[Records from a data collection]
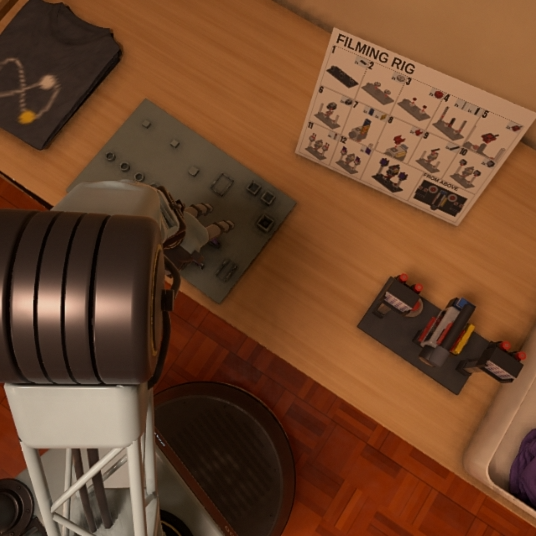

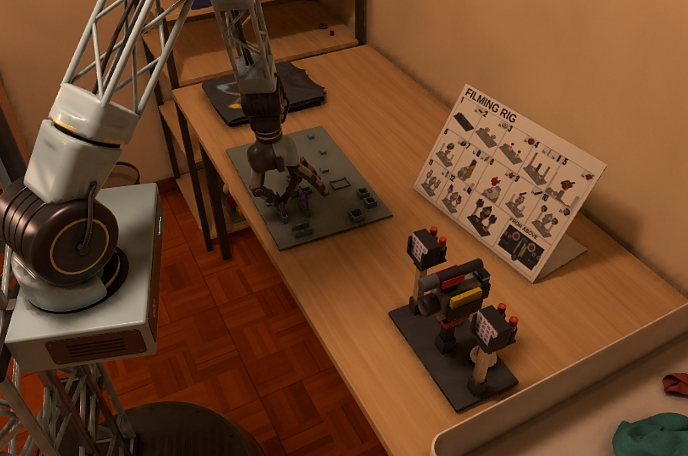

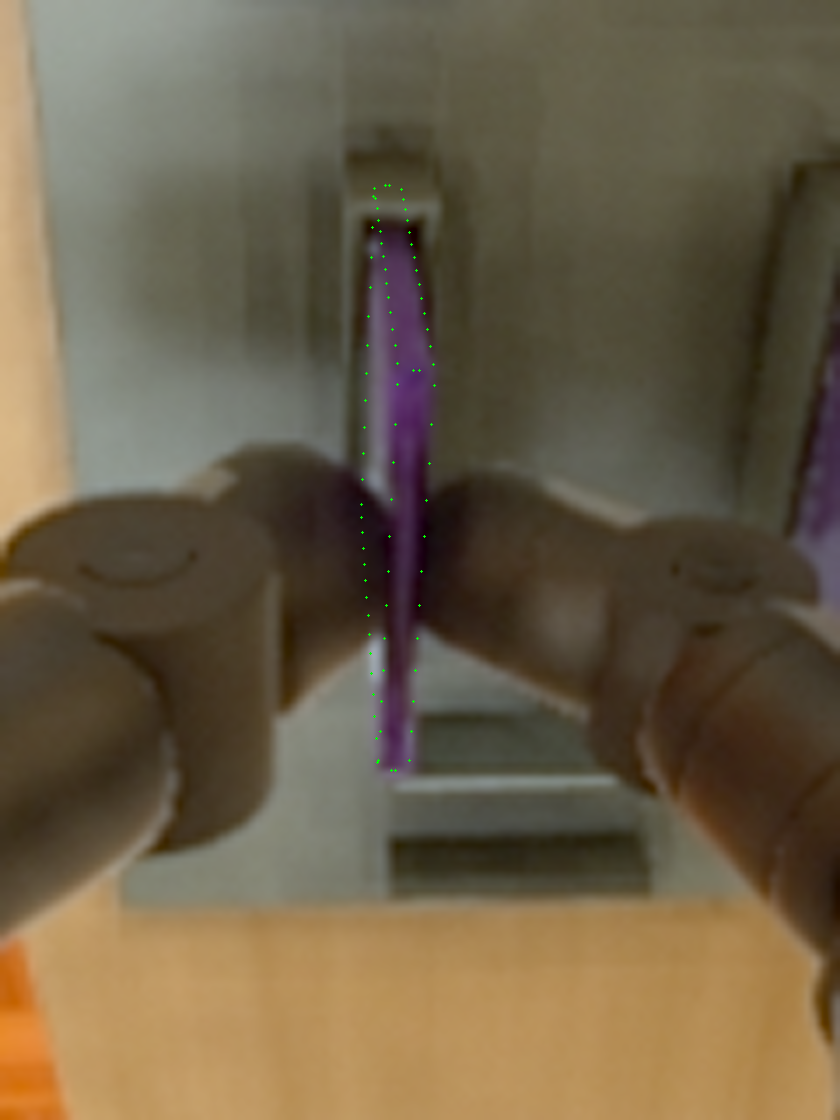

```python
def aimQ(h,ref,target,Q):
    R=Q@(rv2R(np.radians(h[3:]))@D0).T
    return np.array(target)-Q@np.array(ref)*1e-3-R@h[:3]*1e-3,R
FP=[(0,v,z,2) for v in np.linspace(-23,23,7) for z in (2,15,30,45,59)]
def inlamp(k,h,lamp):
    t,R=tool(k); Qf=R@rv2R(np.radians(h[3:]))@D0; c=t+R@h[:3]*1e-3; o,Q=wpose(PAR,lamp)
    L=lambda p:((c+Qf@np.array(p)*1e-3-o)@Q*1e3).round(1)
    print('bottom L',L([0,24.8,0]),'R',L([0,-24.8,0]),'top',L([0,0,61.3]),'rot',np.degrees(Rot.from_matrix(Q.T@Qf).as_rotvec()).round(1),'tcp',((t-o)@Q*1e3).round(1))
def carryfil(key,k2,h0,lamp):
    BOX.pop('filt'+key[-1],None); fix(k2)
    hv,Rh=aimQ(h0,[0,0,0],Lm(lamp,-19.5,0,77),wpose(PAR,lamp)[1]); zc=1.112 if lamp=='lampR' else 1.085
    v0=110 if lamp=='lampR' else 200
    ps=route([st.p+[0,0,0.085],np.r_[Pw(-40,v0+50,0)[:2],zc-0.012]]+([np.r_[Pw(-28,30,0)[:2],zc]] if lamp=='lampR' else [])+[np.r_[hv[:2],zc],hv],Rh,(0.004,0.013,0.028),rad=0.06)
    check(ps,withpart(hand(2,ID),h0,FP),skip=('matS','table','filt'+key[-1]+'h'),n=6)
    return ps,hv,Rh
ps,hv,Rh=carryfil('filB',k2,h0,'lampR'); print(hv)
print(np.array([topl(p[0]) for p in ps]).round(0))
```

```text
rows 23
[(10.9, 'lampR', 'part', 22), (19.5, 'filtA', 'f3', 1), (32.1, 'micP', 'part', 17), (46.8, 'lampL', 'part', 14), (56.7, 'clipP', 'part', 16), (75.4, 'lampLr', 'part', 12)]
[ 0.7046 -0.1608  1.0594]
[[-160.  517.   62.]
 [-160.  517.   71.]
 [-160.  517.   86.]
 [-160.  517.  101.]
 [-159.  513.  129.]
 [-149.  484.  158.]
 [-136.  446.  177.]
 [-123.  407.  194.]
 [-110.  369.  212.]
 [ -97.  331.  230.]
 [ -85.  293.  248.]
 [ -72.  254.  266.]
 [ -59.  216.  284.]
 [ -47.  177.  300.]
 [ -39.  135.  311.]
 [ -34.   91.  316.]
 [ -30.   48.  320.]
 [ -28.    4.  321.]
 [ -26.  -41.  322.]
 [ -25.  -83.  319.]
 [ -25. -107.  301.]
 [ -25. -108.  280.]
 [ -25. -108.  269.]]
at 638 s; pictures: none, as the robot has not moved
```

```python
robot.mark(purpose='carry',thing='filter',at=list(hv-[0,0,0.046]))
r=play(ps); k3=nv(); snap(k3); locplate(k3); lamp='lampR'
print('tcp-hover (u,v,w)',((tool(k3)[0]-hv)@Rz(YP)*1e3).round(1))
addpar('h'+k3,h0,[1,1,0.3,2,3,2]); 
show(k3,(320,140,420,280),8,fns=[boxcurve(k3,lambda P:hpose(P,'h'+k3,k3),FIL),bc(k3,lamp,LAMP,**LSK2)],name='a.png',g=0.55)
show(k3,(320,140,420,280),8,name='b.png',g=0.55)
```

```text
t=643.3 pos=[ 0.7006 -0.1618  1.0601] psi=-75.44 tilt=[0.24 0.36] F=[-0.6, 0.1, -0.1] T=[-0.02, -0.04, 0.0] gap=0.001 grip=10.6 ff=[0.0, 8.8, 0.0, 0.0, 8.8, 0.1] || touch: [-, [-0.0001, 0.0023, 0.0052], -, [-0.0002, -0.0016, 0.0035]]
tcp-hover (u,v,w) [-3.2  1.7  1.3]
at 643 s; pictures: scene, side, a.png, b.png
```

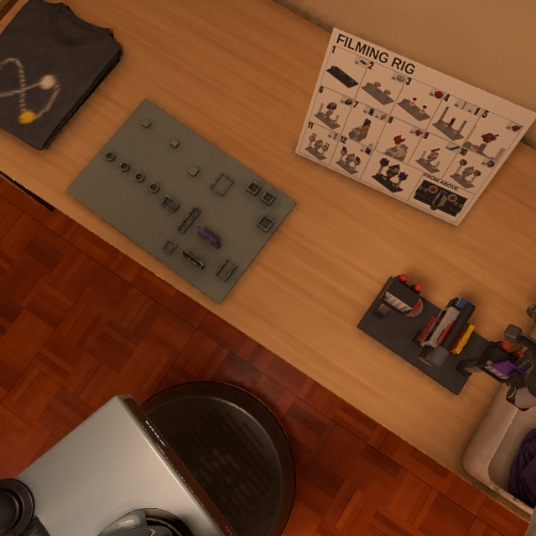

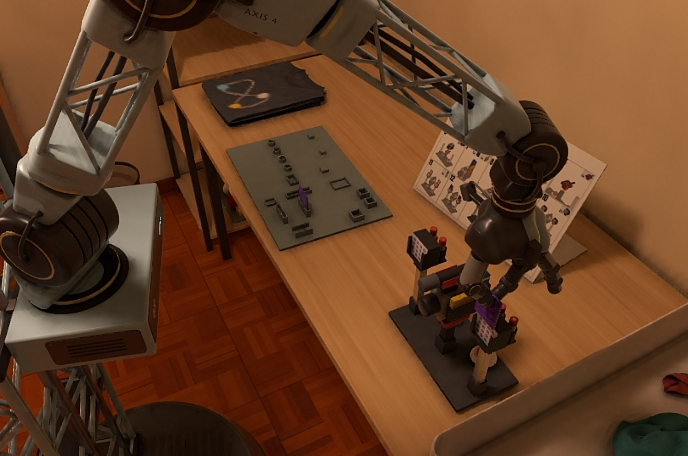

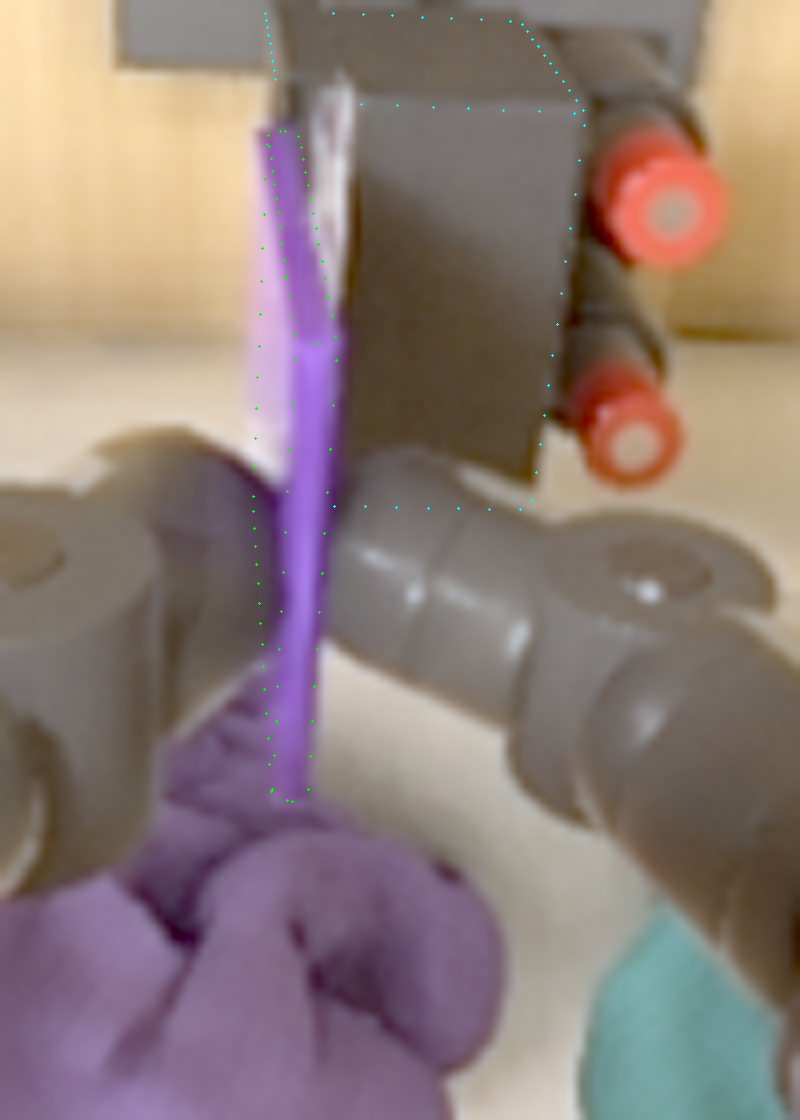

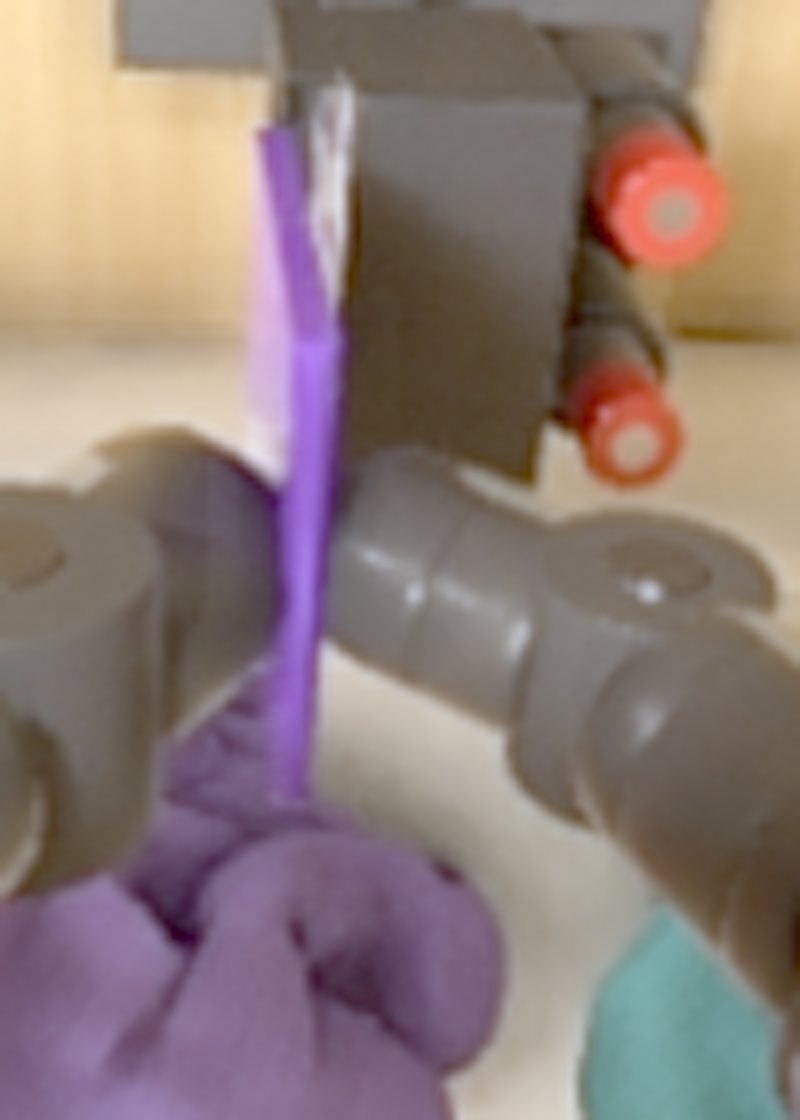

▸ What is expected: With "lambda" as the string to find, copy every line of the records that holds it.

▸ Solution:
    L=lambda p:((c+Qf@np.array(p)*1e-3-o)@Q*1e3).round(1)
show(k3,(320,140,420,280),8,fns=[boxcurve(k3,lambda P:hpose(P,'h'+k3,k3),FIL),bc(k3,lamp,LAMP,**LSK2)],name='a.png',g=0.55)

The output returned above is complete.